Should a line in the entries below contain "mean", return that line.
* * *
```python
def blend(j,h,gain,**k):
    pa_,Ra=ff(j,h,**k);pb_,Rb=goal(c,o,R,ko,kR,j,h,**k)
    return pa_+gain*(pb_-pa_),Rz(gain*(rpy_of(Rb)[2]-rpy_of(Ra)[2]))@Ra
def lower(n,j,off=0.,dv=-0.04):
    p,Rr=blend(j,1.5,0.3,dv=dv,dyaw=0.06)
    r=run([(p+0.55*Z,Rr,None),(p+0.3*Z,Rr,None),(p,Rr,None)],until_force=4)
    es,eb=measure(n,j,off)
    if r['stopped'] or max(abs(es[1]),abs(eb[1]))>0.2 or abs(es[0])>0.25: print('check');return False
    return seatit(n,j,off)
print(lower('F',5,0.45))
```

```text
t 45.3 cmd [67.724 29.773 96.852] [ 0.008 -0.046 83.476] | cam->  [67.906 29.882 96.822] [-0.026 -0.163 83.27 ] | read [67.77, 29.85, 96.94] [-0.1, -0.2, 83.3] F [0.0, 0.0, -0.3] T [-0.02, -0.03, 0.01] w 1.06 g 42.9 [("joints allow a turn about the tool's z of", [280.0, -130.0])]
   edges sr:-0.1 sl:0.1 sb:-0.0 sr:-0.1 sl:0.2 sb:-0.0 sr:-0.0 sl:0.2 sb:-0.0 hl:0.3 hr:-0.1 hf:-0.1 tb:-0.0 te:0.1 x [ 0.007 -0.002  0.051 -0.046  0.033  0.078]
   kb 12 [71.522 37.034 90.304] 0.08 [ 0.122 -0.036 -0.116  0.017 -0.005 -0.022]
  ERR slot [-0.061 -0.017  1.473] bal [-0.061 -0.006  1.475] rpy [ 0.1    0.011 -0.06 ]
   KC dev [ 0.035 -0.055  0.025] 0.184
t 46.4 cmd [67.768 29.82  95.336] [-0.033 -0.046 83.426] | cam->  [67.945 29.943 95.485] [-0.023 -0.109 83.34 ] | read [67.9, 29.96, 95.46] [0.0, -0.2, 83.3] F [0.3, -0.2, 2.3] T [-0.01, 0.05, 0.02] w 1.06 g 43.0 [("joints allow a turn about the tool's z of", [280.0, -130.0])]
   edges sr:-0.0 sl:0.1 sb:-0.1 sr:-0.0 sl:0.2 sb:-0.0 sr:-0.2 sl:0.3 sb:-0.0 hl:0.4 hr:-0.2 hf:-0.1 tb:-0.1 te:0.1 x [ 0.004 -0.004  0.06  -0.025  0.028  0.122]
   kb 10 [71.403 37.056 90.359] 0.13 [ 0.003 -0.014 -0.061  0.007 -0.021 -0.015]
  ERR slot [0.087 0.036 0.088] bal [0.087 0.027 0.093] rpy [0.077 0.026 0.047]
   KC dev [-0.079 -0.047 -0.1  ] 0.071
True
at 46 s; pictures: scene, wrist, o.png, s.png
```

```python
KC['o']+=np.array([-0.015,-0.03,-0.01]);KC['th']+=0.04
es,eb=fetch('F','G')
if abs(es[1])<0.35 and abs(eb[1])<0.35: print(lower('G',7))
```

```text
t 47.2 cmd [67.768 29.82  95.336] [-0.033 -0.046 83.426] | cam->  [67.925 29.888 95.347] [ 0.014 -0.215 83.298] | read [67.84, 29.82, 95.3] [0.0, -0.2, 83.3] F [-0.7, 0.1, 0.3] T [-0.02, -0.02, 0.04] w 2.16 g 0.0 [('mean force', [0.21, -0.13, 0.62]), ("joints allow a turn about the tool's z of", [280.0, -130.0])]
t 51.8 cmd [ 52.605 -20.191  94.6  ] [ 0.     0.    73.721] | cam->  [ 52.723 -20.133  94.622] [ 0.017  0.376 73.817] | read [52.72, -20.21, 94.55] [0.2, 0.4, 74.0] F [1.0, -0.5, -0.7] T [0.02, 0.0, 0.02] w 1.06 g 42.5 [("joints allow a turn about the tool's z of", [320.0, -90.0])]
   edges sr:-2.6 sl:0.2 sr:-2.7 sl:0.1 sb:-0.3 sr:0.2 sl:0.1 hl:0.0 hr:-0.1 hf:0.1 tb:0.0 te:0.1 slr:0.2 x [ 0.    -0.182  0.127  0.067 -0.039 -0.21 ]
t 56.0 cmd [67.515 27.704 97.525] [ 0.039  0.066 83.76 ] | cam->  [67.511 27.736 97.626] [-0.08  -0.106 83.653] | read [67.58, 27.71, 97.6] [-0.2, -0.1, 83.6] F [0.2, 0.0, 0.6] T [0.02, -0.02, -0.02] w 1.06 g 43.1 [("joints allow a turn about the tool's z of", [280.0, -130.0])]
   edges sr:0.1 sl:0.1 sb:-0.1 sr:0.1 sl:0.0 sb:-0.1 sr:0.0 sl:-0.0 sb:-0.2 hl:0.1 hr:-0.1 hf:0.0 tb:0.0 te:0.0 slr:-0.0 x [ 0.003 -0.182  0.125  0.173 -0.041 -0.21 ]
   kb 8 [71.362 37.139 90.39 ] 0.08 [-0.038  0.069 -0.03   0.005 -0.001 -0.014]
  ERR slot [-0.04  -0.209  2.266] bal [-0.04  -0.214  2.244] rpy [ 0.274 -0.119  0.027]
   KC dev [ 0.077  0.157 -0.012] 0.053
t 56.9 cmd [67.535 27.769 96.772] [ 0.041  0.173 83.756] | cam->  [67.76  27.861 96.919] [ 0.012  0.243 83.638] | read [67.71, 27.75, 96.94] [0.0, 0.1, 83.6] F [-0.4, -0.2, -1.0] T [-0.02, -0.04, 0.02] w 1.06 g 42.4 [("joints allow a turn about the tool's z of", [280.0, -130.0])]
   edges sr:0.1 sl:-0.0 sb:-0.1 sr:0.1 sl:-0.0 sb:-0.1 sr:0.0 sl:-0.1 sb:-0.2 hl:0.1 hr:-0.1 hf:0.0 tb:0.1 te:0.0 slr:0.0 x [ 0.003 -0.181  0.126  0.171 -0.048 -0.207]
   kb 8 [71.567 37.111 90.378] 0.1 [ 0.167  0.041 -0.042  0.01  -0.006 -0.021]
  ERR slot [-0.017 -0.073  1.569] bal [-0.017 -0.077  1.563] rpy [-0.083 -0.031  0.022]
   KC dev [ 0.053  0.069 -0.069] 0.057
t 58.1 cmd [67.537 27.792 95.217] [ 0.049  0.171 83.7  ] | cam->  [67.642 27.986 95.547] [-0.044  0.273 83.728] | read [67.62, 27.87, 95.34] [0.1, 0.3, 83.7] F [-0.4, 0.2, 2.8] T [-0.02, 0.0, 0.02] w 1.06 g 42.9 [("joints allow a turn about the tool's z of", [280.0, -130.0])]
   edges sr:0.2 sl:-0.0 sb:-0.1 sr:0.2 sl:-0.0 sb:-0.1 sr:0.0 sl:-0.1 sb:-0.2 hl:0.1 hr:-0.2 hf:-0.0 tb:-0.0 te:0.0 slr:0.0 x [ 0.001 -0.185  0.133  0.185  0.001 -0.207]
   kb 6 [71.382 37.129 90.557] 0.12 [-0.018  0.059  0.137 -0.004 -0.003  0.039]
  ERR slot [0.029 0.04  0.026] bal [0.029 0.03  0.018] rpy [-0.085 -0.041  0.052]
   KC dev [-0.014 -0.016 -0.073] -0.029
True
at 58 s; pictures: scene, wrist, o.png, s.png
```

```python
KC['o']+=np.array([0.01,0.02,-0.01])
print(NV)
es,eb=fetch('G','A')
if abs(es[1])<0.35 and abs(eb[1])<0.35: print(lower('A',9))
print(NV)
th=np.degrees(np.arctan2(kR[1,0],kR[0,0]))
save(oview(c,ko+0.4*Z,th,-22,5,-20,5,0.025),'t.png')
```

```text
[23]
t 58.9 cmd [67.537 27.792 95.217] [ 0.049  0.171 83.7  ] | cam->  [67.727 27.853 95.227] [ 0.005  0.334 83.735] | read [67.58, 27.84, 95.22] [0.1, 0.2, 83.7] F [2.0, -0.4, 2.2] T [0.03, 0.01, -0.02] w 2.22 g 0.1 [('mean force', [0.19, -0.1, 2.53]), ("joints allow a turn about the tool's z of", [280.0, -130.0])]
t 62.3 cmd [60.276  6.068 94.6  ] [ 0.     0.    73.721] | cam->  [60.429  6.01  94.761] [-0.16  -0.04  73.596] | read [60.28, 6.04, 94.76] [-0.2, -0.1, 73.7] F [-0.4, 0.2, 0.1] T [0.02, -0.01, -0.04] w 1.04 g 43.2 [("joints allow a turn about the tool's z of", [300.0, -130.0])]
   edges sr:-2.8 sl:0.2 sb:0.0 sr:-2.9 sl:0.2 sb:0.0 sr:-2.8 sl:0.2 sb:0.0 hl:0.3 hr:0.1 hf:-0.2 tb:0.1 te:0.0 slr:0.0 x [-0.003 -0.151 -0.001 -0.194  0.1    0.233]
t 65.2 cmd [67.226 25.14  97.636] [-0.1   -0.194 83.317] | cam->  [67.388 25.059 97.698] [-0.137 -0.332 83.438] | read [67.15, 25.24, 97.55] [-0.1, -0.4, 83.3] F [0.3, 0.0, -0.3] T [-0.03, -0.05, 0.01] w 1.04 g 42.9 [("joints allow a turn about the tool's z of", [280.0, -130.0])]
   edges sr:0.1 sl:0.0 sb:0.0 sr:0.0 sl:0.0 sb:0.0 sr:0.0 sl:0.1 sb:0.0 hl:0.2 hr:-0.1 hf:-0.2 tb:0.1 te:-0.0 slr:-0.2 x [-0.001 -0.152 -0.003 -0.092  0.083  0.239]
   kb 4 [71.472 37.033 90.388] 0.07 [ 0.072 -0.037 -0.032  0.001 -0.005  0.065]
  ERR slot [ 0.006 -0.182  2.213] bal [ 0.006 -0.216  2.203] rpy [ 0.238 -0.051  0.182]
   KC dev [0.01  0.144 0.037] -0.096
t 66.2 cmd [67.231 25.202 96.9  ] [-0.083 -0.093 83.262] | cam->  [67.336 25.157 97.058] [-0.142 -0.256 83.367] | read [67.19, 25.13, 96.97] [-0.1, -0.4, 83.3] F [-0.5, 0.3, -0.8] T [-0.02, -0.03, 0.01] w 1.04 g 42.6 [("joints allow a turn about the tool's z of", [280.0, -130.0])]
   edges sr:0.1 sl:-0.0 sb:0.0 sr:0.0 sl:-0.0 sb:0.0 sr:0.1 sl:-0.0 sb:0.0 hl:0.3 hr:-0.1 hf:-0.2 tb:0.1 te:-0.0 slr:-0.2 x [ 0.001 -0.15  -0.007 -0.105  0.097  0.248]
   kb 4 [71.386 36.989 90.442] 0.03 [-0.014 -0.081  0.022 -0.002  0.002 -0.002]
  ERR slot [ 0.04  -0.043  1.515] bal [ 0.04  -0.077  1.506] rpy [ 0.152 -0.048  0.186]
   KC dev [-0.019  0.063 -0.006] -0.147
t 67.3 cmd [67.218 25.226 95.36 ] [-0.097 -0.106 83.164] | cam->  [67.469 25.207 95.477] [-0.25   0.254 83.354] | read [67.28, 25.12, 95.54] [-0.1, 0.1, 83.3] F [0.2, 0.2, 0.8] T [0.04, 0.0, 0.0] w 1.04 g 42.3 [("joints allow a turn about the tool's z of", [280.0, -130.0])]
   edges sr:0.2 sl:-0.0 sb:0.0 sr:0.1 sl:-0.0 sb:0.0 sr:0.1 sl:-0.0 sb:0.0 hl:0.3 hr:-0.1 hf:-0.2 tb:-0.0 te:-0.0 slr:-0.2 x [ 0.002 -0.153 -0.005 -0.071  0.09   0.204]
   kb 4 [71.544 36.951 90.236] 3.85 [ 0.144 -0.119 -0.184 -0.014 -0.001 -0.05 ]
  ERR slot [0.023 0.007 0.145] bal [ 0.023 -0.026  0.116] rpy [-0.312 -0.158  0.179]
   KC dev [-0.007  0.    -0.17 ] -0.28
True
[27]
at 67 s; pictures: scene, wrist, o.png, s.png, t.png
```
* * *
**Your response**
t 47.2 cmd [67.768 29.82  95.336] [-0.033 -0.046 83.426] | cam->  [67.925 29.888 95.347] [ 0.014 -0.215 83.298] | read [67.84, 29.82, 95.3] [0.0, -0.2, 83.3] F [-0.7, 0.1, 0.3] T [-0.02, -0.02, 0.04] w 2.16 g 0.0 [('mean force', [0.21, -0.13, 0.62]), ("joints allow a turn about the tool's z of", [280.0, -130.0])]
t 58.9 cmd [67.537 27.792 95.217] [ 0.049  0.171 83.7  ] | cam->  [67.727 27.853 95.227] [ 0.005  0.334 83.735] | read [67.58, 27.84, 95.22] [0.1, 0.2, 83.7] F [2.0, -0.4, 2.2] T [0.03, 0.01, -0.02] w 2.22 g 0.1 [('mean force', [0.19, -0.1, 2.53]), ("joints allow a turn about the tool's z of", [280.0, -130.0])]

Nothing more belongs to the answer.